Я только, знаете, пожал плечами, - вот, думаю, по пословице, понравится сатана лучше ясного сокола, и, главное, мне хотелось узнать, как у них все это шло, да и фактами желал запастись, чтоб уж Егорку цапнуть ловчее. Стал я ее дальше расспрашивать - только тупится.
- Что же ты, - говорит ей мать опять, - коли дело делали, так рассказывай!
- Ничего, - говорит, - мамонька, не стану я говорить: как, - говорит, мне про мою стыдобушку самой баять? Ничего я не скажу, - а сама, знаете, опять навзрыд зарыдала.

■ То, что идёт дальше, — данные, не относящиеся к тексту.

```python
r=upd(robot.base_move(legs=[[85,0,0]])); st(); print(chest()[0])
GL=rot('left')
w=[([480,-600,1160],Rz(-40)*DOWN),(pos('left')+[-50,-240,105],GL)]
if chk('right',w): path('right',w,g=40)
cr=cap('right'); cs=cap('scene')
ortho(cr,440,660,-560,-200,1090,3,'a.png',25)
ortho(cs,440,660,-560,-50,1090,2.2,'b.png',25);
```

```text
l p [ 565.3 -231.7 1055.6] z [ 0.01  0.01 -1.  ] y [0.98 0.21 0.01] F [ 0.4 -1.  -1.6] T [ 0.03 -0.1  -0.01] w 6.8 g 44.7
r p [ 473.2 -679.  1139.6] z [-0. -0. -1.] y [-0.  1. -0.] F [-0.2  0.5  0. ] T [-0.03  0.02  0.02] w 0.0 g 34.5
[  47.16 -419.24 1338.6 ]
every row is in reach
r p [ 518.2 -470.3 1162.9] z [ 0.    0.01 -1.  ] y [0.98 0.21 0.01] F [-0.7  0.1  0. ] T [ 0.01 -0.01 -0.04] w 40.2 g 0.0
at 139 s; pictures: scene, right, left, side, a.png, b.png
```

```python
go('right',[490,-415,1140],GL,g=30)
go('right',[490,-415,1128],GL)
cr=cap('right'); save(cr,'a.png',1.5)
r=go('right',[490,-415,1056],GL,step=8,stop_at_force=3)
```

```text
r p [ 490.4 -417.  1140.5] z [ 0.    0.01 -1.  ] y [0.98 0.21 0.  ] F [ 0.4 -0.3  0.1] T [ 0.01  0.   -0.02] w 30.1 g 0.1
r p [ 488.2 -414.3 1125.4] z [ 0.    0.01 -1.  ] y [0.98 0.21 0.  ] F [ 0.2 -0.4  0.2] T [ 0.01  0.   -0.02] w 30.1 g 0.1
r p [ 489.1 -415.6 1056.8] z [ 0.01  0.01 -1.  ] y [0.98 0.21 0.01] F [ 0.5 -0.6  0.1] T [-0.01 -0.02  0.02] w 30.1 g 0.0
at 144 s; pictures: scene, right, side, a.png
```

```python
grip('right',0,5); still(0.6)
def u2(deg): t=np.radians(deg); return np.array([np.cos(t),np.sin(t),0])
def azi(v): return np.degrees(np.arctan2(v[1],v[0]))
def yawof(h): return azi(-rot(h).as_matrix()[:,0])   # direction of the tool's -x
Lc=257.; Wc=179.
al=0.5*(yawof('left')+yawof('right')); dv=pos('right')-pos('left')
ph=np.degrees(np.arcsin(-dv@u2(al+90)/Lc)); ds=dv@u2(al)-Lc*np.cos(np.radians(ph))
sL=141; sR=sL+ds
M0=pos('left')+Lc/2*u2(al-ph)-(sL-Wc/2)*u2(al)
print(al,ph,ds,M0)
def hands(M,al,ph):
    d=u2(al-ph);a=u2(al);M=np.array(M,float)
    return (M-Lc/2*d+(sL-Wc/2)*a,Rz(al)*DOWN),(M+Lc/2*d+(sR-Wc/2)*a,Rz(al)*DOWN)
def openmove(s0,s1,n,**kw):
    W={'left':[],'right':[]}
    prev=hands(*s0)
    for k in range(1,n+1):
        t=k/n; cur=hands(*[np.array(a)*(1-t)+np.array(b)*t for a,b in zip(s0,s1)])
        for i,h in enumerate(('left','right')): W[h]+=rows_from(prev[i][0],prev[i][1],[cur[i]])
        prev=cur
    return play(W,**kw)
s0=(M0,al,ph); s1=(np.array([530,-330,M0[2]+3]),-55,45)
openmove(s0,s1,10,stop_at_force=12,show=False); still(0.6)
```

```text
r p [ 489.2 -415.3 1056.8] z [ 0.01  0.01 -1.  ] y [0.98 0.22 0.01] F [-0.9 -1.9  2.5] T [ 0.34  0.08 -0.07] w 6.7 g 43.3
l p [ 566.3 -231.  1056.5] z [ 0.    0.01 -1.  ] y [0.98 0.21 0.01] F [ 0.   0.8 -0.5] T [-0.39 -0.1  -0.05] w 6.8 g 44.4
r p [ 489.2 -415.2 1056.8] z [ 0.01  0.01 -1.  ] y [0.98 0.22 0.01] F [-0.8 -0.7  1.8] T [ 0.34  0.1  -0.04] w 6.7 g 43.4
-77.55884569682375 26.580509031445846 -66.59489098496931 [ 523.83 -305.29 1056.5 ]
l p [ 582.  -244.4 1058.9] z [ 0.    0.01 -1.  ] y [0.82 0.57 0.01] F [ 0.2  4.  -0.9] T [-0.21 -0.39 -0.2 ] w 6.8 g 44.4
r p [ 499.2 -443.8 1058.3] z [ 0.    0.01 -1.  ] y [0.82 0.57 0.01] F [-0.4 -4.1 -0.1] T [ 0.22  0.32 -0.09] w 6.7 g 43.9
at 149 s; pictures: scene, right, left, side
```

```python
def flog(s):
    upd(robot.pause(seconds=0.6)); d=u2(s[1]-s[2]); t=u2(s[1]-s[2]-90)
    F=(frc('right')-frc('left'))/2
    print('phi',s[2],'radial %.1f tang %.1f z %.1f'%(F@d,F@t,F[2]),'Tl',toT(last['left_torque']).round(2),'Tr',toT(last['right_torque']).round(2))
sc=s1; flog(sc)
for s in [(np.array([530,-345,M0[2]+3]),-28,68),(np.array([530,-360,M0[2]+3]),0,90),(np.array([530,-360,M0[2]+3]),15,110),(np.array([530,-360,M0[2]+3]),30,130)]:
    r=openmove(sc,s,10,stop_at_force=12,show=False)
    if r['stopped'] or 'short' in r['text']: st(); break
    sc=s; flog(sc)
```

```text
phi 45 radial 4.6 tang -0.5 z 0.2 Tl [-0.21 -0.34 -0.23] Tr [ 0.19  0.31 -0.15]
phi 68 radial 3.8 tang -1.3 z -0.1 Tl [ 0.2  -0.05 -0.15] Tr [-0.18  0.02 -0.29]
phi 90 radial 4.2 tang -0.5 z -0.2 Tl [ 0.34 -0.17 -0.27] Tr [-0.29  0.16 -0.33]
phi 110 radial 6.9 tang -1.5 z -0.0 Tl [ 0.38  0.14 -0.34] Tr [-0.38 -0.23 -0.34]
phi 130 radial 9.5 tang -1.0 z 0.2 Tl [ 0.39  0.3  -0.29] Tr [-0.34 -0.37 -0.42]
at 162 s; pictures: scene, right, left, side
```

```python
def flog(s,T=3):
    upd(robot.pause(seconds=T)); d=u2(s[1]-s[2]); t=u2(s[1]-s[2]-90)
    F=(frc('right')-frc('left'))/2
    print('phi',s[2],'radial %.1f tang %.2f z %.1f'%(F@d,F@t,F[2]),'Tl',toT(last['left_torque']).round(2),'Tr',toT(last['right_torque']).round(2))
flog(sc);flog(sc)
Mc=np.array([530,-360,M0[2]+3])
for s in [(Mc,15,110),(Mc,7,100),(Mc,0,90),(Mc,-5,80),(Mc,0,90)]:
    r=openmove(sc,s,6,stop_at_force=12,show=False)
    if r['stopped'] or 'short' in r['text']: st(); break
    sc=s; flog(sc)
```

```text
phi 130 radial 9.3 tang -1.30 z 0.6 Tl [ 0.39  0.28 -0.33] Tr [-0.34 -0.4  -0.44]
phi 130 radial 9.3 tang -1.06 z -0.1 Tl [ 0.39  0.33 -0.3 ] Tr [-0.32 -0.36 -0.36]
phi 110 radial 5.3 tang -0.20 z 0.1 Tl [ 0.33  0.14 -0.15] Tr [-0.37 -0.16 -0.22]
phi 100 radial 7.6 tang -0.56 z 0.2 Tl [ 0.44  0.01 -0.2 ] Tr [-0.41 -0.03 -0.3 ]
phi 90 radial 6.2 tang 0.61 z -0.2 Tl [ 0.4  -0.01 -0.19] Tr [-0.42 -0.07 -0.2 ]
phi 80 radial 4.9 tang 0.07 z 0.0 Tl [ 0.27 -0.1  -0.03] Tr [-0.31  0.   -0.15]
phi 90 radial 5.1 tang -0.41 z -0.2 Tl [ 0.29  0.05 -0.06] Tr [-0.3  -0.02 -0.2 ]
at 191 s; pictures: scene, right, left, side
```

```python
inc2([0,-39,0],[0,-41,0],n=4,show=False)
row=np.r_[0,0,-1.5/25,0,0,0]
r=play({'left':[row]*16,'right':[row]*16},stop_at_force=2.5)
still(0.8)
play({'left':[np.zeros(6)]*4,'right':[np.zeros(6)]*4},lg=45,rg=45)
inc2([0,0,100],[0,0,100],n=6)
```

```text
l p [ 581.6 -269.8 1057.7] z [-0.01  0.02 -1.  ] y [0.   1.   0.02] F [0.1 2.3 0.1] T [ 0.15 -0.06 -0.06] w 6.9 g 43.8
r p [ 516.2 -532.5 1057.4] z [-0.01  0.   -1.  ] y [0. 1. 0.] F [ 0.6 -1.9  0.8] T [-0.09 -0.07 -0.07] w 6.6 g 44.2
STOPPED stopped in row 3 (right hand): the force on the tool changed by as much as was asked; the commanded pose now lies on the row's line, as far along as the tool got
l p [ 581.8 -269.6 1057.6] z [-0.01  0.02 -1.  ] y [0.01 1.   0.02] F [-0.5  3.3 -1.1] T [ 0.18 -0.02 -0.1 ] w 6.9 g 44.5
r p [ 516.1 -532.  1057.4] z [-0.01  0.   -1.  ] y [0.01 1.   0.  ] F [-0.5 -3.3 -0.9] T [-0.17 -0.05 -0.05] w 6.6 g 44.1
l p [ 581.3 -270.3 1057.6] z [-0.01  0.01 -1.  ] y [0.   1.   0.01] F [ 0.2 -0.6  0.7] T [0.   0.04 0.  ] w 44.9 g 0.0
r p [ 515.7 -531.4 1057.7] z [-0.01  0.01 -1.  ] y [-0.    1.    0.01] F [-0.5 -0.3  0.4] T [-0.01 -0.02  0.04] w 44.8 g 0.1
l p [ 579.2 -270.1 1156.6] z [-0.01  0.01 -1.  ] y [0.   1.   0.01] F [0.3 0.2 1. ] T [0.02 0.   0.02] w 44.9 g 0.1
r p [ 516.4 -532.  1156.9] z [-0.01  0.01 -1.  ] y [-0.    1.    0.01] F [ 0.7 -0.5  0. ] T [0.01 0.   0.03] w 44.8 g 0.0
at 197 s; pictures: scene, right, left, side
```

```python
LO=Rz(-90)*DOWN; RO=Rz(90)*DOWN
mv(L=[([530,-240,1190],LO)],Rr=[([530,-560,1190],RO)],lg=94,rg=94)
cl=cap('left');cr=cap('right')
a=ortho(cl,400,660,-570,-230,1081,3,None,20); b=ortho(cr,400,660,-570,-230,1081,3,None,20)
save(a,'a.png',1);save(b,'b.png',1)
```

Никогда, сударь мой, во всю мою жизнь, во всю мою полицейскую службу, таких слез не видывал. Имел я дело с ворами, мошенниками настоящими, и многие из них передо мной раскаивались; но этакого, знаете, стыда и душевного раскаяния, как у этой девки, не встречал: вообразить, например, она себе не может свой проступок, и это по-моему, признак очень хороший. Я вот и по делам замечал: которого этак начнешь расспрашивать, стыдить, а ему ничего, только и говорит: "Моя душа в грехе, моя и в ответе", - тут уж добра не жди, значит, человек потерянный; а эта девушка, вижу, не из таких. Больше ее расспрашивать мне даже стало жаль.
- Ну, - говорю, - Марфушка, коли не можешь, так и не говори, - и велел, знаете, выйти ей в сени - будто освежиться от слез, - а Аксинье мигнул, чтобы приосталась.